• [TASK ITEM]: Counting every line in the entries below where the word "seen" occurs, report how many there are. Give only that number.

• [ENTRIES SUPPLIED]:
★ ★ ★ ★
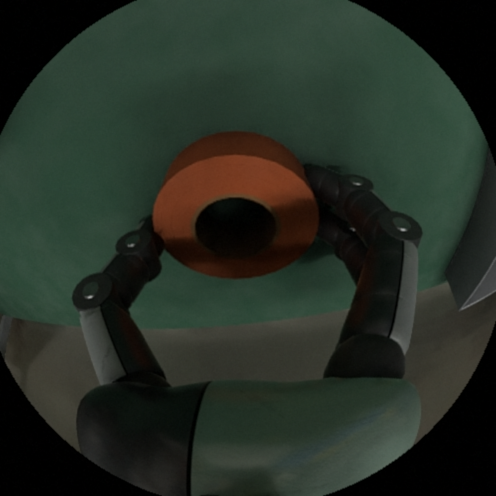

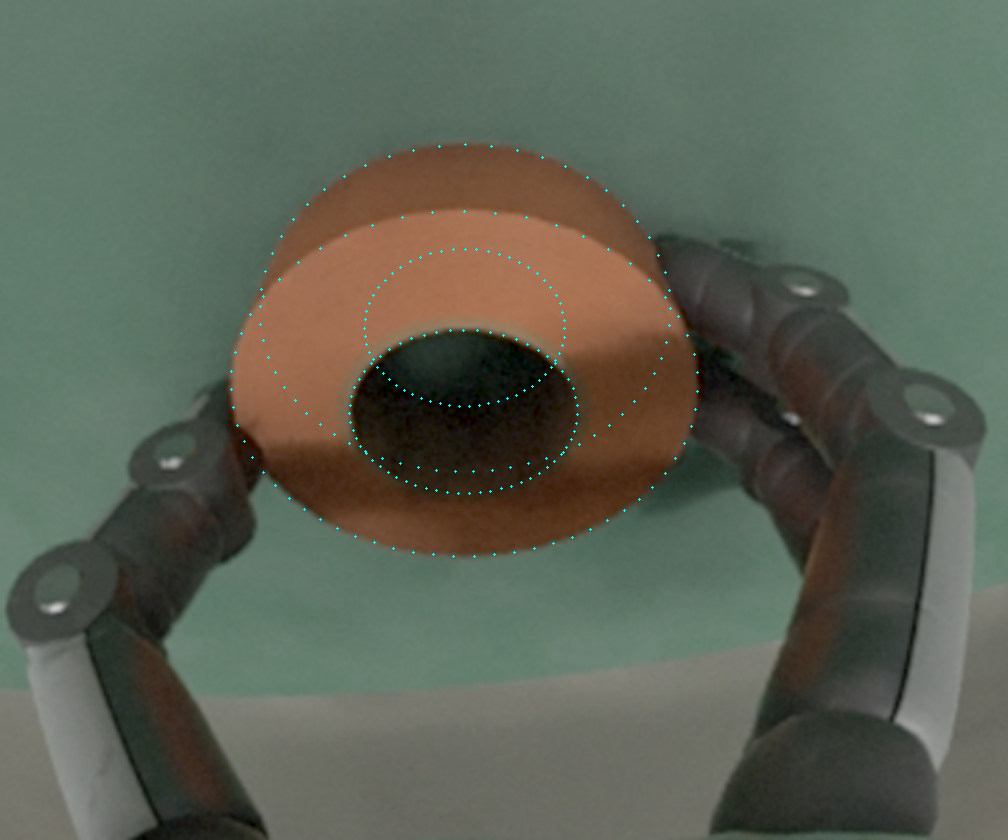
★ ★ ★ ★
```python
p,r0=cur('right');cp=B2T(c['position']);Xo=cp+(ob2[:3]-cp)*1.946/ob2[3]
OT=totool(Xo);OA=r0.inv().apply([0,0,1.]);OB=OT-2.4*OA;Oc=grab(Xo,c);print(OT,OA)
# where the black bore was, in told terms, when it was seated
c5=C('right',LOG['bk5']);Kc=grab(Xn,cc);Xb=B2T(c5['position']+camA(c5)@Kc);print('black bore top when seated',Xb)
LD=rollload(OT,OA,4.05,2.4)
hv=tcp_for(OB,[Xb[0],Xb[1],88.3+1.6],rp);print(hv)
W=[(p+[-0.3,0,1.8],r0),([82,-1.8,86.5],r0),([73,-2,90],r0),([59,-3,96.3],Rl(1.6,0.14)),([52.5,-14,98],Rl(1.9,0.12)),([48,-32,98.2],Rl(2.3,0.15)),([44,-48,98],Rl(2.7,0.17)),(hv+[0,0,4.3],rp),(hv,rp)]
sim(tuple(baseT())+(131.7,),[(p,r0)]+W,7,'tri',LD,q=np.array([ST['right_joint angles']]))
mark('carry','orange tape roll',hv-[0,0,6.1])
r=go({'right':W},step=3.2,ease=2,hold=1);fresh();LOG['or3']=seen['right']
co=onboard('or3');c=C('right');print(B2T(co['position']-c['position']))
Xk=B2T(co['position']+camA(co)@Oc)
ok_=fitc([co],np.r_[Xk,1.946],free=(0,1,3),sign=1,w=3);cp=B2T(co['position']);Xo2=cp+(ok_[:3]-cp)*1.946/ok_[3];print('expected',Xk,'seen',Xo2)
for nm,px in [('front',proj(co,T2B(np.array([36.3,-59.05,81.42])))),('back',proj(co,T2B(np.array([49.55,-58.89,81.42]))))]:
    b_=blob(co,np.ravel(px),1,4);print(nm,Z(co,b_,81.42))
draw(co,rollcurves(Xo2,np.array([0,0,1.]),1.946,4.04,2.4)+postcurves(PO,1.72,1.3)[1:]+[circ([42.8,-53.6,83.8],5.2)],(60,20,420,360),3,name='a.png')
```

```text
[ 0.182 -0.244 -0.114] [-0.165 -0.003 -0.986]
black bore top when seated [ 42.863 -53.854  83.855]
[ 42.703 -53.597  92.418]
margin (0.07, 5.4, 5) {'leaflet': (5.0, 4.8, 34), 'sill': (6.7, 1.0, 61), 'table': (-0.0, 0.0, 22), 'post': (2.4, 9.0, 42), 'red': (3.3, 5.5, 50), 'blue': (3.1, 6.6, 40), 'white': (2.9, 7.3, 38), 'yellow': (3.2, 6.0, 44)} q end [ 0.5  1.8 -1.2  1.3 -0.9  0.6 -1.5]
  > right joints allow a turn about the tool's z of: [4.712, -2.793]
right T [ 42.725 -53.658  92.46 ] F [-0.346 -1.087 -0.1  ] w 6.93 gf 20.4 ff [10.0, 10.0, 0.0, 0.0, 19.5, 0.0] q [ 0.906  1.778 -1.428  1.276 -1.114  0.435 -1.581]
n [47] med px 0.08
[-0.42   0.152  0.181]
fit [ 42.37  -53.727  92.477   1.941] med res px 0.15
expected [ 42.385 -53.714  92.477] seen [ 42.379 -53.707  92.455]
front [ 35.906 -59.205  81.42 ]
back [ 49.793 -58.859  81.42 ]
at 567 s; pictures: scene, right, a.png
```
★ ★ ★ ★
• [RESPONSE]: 3